Si ce portrait de Bacchus n’est pas le scoop du siècle, on a cependant le droit de se demander pourquoi il se balade tout nu sur un tigre ou une panthère.

Dionysos montant une panthère, c. 120-80 avant J.C. Maison des Masques, Delos. Delos Archaeological Museum, Grèce. Photo: © La Fuente Egeria

Bacchus est la version romaine de Dionysos. C’est donc sur le passif de ce dernier qu’il faut se pencher. Il est le fils de Zeus et de Sémélé. Zeus, pour changer, a entrepris de pécho la ravissante mais néanmoins stupide princesse Sémélé, une cruche thébaine. Héra, qui constate encore une fois l’infidélité de son dieu de mari, décide de lui couper la cruche sous le pied. Elle prend la forme de la nourrice de Sémélé et convint Princesse Neuneu de demander à Zeus d’apparaître devant elle dans sa forme divine, entouré de la foudre, du tonnerre et tout le barda habituel. Le divin amant, pas plus futé que sa maîtresse, accepte la demande de Sémélé qui se fait sans délai calciner par la divine lumière. Zeus, qui n’avait pas percuté qu’il allait probablement transformer la donzelle en modèle pour Jeanne d’Arc, arrive presque à rattraper le coup en sauvant l’enfant demi-dieu qu’elle portait et place l’enfant dans sa cuisse en attendant que la gestation soit terminée. Zeus n’avait manifestement aucune connaissance en biologie.

Le moment gênant où Zeus s’aperçoit que, non seulement sa meuf est stupide et inflammable, mais qu’il n’est pas non plus un puits de science.
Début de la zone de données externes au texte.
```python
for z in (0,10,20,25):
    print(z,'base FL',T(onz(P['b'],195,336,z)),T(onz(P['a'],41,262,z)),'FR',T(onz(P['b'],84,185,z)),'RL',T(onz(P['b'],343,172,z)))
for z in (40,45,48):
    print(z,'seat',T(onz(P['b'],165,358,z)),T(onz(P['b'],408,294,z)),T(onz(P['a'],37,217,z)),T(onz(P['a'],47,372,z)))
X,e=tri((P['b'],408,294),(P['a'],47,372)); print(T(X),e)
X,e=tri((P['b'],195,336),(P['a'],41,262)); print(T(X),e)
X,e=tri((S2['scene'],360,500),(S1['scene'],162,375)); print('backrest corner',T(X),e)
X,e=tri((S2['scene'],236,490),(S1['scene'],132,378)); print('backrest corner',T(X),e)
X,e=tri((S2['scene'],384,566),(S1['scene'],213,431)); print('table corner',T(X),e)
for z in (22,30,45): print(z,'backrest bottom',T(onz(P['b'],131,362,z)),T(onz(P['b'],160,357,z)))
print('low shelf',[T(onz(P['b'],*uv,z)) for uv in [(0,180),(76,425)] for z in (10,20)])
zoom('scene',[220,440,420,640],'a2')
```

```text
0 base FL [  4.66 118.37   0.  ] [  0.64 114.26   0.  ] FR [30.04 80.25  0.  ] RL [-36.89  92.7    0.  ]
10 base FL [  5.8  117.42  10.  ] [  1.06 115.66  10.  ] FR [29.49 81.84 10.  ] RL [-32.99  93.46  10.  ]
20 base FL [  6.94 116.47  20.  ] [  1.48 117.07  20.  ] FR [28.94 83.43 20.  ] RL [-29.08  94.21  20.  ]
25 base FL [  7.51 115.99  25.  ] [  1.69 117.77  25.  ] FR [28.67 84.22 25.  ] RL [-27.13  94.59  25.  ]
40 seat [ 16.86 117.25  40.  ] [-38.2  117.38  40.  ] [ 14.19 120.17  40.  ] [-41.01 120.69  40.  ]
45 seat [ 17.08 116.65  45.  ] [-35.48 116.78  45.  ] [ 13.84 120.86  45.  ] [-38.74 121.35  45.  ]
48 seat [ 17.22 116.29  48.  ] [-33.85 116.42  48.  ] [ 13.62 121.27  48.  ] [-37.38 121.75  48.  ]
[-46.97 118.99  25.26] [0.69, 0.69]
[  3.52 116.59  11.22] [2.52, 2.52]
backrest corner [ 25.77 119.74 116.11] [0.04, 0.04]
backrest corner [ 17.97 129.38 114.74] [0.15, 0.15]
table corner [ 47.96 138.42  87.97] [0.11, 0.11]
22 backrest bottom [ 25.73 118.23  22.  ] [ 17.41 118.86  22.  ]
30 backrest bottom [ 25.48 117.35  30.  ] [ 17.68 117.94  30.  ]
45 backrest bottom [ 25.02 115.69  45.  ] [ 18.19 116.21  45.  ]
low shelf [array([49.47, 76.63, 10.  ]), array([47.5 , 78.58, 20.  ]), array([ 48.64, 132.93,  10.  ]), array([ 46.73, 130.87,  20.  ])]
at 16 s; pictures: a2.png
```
Rubens, Jupiter et Sémélé, huile sur bois
Musées Royaux des Beaux Arts, Belgique
© J. Geleyns – Art Photography

Dionysos est donc le fils du dieu de la Lumière et de Sémélé elle-même avatar de la déesse phrygienne de la Terre, Zemelo. Si tu as quelques notions de jardinage (ou que tu as déjà regardé L’Amour est dans le pré) tu sais qu’une terre qui bénéficie de lumière et qui a été fertilisée va produire de la végétation et par extension de quoi nourrir ceux dont les sociétés n’ont pas encore créé les fastfoods. Sémélé étant un avatar d’une déesse de la Terre mise en cloque par le dieu de la lumière par excellence, il est naturel que le fruit de cette union soit l’incarnation de la végétation et des fruits de la terre. Et il se trouve que toute cette bouffe et ce vin produits grâce à la terre arrivent précisément en automne.

Dionysos est ainsi naturellement devenu le dieu de la végétation, de la vigne et des cultures. Il est aussi lié à la montagne et aux forêts, à la danse, à l’ivresse, à la sexualité et aux excès. Tout comme sa version romaine Bacchus. Pour en apprendre plus sur la vie de Bacchus, il faut donc regarder celle de Dionysos.
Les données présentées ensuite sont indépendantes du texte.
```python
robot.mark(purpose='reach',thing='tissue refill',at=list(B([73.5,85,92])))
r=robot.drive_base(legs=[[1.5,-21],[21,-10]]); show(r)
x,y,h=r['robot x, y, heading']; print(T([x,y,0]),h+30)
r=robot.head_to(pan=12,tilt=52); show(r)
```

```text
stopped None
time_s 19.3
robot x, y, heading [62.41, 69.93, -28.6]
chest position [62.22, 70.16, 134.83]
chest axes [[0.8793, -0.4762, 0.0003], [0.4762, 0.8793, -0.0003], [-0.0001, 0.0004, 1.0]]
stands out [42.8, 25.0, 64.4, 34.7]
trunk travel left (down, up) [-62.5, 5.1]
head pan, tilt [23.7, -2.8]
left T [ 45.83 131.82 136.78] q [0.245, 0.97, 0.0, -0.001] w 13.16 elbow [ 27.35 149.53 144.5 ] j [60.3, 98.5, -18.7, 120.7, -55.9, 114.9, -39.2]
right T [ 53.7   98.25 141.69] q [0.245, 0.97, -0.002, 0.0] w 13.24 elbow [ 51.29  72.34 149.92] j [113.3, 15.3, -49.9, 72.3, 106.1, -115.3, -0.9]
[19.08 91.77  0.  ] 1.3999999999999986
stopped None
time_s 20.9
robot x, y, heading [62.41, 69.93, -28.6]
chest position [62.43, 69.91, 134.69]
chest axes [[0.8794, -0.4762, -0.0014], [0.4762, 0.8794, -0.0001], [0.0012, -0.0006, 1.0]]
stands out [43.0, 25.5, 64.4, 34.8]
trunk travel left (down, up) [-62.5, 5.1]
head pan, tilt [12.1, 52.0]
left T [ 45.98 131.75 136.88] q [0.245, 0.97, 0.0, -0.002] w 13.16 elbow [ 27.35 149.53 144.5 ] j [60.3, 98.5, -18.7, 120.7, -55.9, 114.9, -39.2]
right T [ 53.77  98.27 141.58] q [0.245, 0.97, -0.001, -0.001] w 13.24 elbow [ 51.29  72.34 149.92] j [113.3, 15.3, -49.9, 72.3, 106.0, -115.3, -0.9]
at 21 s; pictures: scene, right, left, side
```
Dionysos après avoir échappé de peu à la mort flamboyante de sa mère, termine sa gestation dans la cuisse de son père. Une fois terminée, il est confié aux Hyades, les sœurs des Hespérides et des Pléiades, qui l’éduquent façon école Montessori dans la grotte de Nysa, en pleine montagne. Le petit Dionysos grandi et c’est là que ça se corse puisqu’un corpus bien établi de textes met en liaison notre jeune éphèbe avec l’expédition orientale d’Alexandre le Grand. Ces textes sont notamment ceux de Diodore (90 – 30 av. J.C), de Strabon (64 av. J.C – entre 21 et 25 ap. J .C), de Polyen (actif au IIe siècle après J.C) et d’Arrien (92-175) qui vont mettre en place une chronologie en trois actes pour justifier la colonisation de l’Inde par leur champion : Alexandre le Grand. Et la première de ces colonisations est amorcée par … Dionysos.
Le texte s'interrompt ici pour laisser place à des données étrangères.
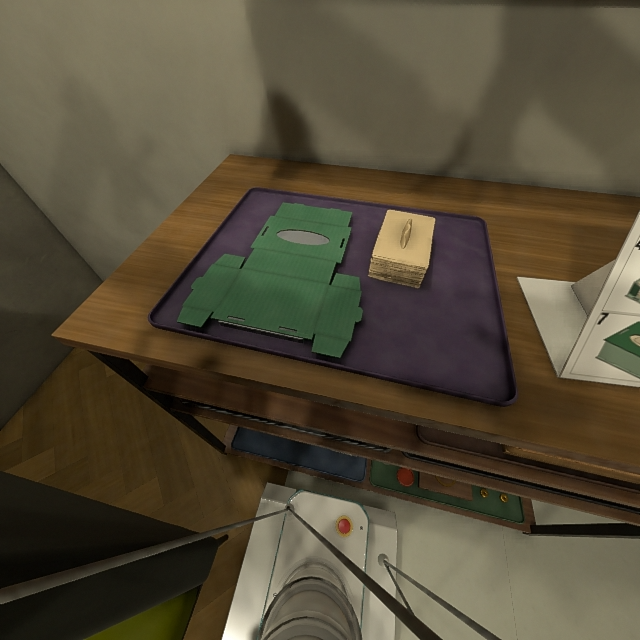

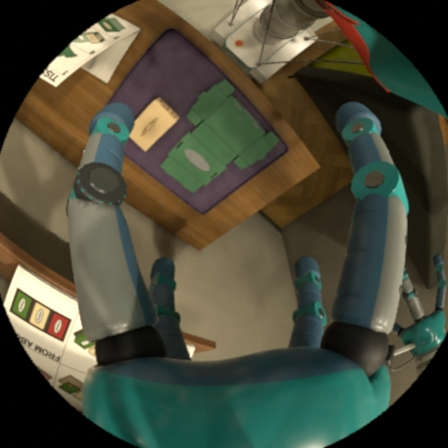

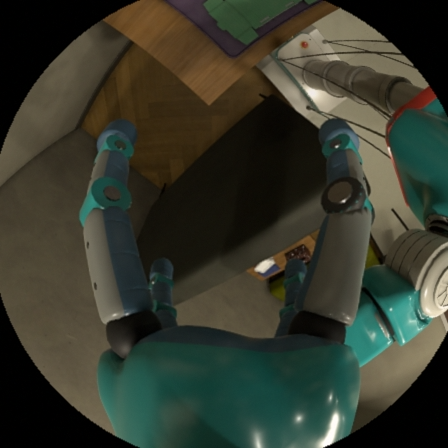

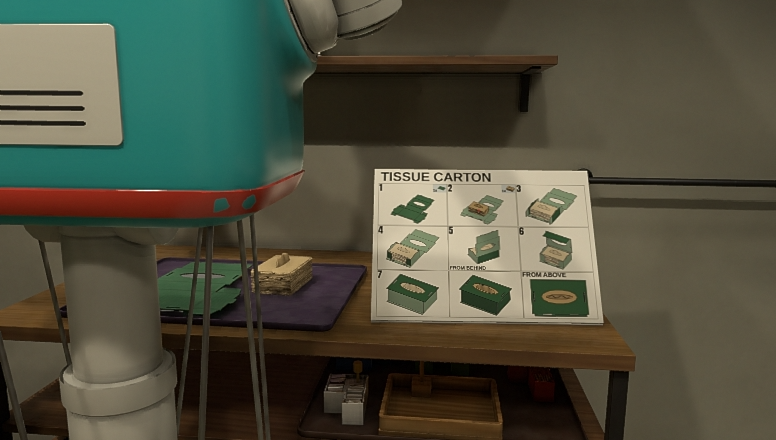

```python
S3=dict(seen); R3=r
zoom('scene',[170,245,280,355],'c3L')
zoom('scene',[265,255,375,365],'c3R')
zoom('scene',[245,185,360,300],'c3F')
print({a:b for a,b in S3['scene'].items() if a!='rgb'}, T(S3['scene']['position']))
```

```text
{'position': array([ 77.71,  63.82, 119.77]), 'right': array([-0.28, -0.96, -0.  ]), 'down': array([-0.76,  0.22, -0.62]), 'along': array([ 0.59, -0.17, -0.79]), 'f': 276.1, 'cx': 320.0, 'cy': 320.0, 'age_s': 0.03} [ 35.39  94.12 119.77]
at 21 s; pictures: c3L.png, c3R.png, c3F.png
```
Shiva et Pārvāti, des potes influents

Dans le texte d’Arrien, on apprend qu’Alexandre arrive dans la ville de Nysa et y rencontre Acusis, le chef. Alexandre menace de tout crâmer mais Acusis parvient à l’en dissuader en lui contant l’origine de la ville due à un dieu regagnant la Méditerranée après sa conquête de l’Inde. La preuve en est le lierre poussant dans une région qui ne le connut point avant le passage du dieu. Alexandre est aux anges et s’en va gaiement, gambadant dans le sable (ce qui est très difficile). Ses pas ayant suivi ceux du mythique Dionysos, il apparait aux yeux de tous comme une sorte de continuateur du dieu ; c’est bon pour la légende.

Diodore nous précise quant à lui qu’il distingue trois Bacchus / Dionysos dont le premier est indien. C’est à ce dernier que l’on doit, d’après Diodore, l’usage du vin et la culture des fruitiers (#cinqfruitsetlégumes). Et c’est un point commun à tous les textes, Dionysos est un dieu qui apporte aux hommes la civilisation grâce à la picole et à la culture des fruits et des céréales.

Or, dans la région de l’Indus, il y a déjà deux trois personnes au taquet sur le poste de dieu sympa civilisateur, sex, drugs and rock’n’roll.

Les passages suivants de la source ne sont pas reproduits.